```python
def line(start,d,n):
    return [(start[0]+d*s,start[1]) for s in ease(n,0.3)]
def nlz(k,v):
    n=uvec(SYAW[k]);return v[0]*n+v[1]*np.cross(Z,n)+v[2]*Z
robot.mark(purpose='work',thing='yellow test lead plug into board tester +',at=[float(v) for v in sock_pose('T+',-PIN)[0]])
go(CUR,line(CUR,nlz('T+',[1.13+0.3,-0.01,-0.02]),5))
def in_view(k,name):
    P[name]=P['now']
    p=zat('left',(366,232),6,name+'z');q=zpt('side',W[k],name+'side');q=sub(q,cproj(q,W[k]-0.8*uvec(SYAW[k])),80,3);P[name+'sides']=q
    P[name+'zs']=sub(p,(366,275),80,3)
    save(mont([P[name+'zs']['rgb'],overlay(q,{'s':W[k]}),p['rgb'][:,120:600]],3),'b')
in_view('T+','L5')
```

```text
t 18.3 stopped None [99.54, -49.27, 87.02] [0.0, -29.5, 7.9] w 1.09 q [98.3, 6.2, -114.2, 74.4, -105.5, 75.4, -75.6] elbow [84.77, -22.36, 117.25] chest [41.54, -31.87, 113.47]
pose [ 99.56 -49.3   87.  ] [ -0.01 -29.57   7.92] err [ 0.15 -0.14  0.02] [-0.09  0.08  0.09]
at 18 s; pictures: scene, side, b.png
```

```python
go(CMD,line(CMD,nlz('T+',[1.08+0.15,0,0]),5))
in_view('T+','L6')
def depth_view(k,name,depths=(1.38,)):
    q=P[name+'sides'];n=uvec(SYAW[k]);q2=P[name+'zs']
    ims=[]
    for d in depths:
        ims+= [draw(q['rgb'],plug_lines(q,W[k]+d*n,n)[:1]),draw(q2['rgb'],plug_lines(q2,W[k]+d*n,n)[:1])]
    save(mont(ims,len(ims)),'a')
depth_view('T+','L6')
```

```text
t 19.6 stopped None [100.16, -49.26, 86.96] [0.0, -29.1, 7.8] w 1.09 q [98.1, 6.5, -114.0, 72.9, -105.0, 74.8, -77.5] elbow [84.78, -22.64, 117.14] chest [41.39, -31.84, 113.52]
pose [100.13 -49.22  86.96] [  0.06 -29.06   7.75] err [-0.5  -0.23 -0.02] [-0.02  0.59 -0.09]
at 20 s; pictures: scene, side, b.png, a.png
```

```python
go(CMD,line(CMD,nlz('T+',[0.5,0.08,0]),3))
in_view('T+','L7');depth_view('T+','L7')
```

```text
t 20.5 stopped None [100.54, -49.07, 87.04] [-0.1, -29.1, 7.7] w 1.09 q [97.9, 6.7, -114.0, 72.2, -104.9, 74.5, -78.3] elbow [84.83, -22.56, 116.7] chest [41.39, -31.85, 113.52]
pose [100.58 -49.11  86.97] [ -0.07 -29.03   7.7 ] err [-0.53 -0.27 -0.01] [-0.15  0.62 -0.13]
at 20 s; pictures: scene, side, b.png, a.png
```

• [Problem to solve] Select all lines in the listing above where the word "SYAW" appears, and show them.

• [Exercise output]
    n=uvec(SYAW[k]);return v[0]*n+v[1]*np.cross(Z,n)+v[2]*Z
    p=zat('left',(366,232),6,name+'z');q=zpt('side',W[k],name+'side');q=sub(q,cproj(q,W[k]-0.8*uvec(SYAW[k])),80,3);P[name+'sides']=q
    q=P[name+'sides'];n=uvec(SYAW[k]);q2=P[name+'zs']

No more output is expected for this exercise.